Emerging markets in particular have become the primary stage for such solutions. Rapid urbanisation, volatile demand growth, and weaker grid infrastructure in many parts of sub-Saharan Africa, South Asia, and South America make flexible capacity especially valuable. In these regions, financing, permitting, and construction challenges can delay large-scale projects by years. Mobile generation, by contrast, offers a pragmatic way to bridge supply gaps, support economic growth, and improve energy security while longer-term investments progress. For example, in May 2024, Karpowership signed a five-year power purchase agreement with Société d’Energie et d’Eau du Gabon to supply around 250MW of power – roughly a quarter of the country’s electricity demand – demonstrating how these solutions are increasingly being deployed to strengthen grid reliability, and how this flexible model is gaining traction in emerging markets.

The appeal of mobile power generation is also increasing in advanced economies. For example, GlobalData estimates a total of $1.5tn of spending across all data centre projects that are currently under construction globally. The rise of data centres, coupled with increasing electrification across industrial hubs, will introduce highly localised and rapidly escalating electricity demand in areas where grid capacity is already constrained. Temporary or relocatable power solutions can provide near-term relief while grid reinforcement, storage, and renewable capacity catch up during periods of rapid change.

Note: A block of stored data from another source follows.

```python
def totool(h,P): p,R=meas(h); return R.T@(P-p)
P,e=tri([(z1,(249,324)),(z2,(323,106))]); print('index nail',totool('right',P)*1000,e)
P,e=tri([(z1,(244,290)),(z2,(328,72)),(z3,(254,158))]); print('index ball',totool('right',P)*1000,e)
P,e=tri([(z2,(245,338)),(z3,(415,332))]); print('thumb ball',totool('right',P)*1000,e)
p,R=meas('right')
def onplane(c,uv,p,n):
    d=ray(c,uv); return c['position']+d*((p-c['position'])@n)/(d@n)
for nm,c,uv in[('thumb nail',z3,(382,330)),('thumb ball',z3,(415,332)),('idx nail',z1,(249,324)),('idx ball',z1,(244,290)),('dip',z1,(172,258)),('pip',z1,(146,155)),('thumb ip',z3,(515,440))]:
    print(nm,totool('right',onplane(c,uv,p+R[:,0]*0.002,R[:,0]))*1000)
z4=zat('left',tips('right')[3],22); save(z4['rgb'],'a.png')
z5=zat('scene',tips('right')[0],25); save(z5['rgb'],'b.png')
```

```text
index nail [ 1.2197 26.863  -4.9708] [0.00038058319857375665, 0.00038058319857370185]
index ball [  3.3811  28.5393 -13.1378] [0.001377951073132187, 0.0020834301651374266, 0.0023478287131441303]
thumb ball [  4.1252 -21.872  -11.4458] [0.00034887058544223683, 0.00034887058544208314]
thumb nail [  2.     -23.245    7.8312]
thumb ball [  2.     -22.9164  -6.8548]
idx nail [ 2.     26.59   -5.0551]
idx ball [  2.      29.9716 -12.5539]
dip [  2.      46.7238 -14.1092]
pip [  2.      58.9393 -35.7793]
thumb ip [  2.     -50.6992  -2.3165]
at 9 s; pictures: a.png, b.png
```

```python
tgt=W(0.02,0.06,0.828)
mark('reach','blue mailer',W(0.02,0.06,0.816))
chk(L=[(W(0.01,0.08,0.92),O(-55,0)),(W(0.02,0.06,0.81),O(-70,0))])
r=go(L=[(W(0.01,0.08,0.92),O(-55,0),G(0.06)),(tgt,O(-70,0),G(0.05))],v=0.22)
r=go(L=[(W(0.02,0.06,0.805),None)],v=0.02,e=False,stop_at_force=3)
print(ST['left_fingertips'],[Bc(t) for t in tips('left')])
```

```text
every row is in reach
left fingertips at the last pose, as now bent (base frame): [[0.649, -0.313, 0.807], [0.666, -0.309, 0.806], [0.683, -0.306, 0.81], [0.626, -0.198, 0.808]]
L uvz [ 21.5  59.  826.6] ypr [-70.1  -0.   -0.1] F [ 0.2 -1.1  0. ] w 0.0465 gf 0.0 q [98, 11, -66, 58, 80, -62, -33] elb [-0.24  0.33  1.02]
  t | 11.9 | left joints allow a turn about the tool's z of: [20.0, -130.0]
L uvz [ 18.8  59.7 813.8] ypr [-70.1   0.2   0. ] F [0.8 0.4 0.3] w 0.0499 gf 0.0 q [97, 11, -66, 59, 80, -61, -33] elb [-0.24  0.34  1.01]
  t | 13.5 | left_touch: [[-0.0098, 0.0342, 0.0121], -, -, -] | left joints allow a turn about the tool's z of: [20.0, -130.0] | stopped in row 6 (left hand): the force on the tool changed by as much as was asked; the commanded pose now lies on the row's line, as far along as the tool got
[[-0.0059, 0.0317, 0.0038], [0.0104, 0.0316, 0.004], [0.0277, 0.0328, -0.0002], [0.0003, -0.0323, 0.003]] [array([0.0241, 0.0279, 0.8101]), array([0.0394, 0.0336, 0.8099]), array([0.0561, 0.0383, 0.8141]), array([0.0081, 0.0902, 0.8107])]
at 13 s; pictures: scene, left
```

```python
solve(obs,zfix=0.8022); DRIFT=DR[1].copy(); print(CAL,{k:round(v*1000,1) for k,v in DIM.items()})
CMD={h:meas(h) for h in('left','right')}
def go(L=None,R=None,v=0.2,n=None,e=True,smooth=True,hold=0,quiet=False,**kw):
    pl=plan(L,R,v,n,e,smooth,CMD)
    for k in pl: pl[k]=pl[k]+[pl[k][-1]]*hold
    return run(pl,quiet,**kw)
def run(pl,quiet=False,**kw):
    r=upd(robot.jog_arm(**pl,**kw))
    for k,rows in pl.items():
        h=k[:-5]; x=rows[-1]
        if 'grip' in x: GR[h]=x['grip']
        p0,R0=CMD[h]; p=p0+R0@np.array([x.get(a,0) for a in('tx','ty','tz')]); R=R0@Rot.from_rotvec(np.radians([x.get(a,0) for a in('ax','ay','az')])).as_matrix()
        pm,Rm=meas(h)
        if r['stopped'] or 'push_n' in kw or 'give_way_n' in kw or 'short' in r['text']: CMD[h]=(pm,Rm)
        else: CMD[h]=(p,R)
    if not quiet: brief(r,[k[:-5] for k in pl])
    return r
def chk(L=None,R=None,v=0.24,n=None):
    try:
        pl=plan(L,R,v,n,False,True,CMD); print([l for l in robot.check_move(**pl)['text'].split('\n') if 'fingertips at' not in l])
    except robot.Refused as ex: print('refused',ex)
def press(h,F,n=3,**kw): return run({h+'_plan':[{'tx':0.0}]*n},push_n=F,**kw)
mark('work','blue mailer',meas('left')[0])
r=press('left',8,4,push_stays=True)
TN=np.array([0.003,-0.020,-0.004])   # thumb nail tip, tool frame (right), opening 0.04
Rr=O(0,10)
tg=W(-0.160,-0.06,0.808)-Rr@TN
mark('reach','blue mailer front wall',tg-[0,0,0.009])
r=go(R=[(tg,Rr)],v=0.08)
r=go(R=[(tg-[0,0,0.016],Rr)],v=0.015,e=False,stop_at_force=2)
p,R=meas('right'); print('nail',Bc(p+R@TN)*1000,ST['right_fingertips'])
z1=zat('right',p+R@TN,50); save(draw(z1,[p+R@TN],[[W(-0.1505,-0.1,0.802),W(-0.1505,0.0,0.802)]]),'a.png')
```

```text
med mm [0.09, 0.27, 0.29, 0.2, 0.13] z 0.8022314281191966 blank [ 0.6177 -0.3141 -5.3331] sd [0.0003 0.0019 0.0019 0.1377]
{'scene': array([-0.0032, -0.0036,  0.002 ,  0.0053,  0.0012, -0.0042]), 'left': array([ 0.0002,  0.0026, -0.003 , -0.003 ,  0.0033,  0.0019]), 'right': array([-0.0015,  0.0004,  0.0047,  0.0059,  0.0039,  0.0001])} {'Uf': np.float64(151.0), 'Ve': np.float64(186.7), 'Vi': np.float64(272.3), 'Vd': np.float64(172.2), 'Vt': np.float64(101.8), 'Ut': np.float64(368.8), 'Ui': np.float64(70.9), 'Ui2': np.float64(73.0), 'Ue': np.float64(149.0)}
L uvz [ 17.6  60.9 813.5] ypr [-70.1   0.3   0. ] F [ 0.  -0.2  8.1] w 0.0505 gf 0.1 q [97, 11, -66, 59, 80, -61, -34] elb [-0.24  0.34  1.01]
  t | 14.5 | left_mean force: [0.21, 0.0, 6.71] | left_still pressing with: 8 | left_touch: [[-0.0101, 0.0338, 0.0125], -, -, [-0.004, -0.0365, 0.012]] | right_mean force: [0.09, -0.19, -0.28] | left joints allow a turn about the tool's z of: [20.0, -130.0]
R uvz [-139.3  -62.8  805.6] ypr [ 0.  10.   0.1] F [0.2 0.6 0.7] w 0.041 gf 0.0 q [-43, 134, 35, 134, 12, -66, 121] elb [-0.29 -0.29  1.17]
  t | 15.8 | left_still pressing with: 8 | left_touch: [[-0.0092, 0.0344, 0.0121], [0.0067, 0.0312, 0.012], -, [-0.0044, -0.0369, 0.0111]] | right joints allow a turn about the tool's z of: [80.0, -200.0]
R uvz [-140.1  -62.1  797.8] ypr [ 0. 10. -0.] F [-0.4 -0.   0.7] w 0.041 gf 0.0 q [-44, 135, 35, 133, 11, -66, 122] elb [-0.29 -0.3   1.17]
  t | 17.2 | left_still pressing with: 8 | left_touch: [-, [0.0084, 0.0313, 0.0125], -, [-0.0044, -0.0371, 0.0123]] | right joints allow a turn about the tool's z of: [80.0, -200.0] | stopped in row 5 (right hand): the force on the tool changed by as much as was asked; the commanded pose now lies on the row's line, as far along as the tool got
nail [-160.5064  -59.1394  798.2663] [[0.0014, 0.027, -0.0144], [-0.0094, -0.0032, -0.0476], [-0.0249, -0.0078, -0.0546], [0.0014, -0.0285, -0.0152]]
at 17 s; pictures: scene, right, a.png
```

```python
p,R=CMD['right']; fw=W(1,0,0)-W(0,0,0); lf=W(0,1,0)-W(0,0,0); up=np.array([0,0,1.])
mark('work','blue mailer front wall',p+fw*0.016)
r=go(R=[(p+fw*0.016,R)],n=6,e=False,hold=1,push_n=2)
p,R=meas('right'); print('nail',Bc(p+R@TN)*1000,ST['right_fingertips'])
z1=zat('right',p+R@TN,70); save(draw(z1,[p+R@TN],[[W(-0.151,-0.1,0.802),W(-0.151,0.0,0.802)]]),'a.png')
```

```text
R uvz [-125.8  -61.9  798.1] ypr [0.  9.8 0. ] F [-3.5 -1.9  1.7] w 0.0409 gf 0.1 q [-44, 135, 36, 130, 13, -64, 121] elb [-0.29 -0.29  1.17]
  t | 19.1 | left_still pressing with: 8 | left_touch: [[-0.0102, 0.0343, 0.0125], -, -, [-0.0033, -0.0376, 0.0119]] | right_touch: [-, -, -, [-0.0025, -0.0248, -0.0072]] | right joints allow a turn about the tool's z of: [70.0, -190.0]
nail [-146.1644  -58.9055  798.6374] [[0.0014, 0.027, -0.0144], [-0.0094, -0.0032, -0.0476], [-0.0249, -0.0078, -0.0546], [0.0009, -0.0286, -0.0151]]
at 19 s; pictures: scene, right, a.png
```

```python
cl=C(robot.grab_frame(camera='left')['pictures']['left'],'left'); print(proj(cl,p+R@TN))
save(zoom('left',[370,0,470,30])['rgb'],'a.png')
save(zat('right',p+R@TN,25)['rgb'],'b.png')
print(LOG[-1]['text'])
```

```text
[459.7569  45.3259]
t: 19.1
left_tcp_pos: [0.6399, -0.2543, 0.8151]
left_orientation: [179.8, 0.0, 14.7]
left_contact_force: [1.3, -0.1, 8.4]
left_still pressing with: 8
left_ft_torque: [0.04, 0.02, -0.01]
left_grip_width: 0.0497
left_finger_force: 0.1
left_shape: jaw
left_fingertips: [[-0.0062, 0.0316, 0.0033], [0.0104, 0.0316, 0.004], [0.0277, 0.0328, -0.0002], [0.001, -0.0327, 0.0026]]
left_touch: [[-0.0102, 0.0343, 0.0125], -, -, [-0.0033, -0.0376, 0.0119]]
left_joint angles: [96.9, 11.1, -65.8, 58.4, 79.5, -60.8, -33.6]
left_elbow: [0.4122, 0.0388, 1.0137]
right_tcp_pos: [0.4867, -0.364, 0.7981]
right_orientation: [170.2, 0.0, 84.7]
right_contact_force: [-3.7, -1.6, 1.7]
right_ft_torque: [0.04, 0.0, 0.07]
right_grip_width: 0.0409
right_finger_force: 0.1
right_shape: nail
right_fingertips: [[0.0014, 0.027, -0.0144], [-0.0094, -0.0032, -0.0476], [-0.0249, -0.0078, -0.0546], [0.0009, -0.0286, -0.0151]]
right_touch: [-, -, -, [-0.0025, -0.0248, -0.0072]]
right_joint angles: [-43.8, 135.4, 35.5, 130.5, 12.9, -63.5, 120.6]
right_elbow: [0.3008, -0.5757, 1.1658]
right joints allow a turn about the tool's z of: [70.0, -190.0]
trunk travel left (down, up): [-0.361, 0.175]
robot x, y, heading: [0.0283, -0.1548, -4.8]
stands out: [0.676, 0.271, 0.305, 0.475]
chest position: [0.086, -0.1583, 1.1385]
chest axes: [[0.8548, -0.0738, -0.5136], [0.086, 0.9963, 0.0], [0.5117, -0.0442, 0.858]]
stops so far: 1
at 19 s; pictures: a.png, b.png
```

Balancing flexibility with long-term goals

However, these solutions are not without tradeoffs. Most floating power plants still rely on fossil fuels, raising concerns about greenhouse gas emissions, as well as air pollution for urban centres located around ports. Their availability may also increase the risk of lock-in if short-term contracts are repeatedly extended, as well as reduce the urgency of investing in permanent low-carbon infrastructure such as grid upgrades, energy storage, and large-scale renewable projects. In addition, in some cases, the cost per unit of electricity from mobile generation can exceed that of conventional plants over the long term, particularly once fuel prices and ongoing leasing costs are factored in. Regulatory and policy frameworks, often designed for stationary assets, can also pose challenges to deployment and integration. These factors underline the need to ensure that mobile generation remains a strategic complement to, rather than a replacement for, structural decarbonisation efforts.

Looking ahead, the rapid expansion of Karpowership’s fleet, from roughly 6,000MW today to a targeted 10,000MW within the next three to five years, highlights how this model could play an increasing role within less secure energy systems. As demand patterns and supply dynamics continue to evolve, the ability to deploy generation quickly, relocate it, and contract it flexibly will grow increasingly important. Floating power plants offer an early glimpse of this future by being more agile, adaptable, and responsive. Their strategic value lies precisely in this flexibility, but ensuring that such solutions remain transitional and complementary will be essential to aligning this agility with the long-term goals of a net-zero energy system.